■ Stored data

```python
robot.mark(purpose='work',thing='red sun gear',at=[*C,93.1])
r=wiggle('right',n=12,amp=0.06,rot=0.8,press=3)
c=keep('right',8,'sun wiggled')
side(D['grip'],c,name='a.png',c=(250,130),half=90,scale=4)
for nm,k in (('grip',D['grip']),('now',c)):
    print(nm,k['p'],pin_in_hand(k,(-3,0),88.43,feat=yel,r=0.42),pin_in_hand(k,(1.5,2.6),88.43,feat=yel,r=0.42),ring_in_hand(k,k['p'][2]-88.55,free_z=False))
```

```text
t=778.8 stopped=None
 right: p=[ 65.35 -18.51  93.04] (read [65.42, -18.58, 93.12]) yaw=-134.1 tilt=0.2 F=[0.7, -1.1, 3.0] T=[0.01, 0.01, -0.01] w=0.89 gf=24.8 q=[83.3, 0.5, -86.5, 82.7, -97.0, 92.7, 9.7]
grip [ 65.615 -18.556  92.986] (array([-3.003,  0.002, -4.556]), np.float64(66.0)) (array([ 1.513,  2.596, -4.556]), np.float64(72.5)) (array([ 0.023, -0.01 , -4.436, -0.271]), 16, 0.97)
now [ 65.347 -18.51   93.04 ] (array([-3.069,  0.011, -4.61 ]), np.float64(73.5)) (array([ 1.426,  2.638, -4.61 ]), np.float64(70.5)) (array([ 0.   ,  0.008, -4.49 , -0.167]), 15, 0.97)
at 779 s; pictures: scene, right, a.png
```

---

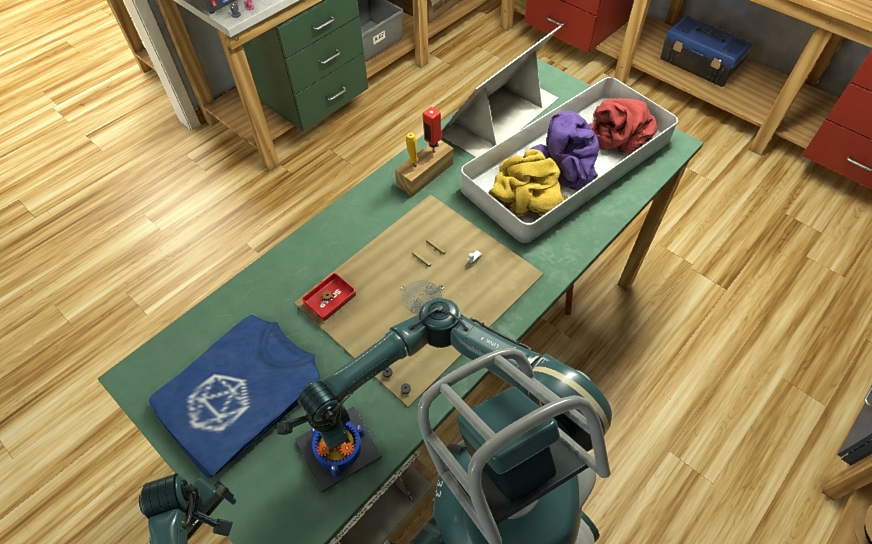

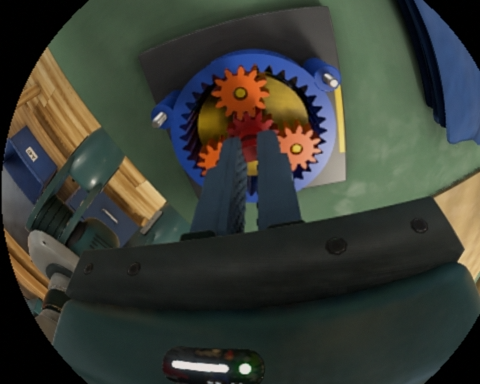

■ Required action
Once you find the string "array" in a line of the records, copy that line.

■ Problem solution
grip [ 65.615 -18.556  92.986] (array([-3.003,  0.002, -4.556]), np.float64(66.0)) (array([ 1.513,  2.596, -4.556]), np.float64(72.5)) (array([ 0.023, -0.01 , -4.436, -0.271]), 16, 0.97)
now [ 65.347 -18.51   93.04 ] (array([-3.069,  0.011, -4.61 ]), np.float64(73.5)) (array([ 1.426,  2.638, -4.61 ]), np.float64(70.5)) (array([ 0.   ,  0.008, -4.49 , -0.167]), 15, 0.97)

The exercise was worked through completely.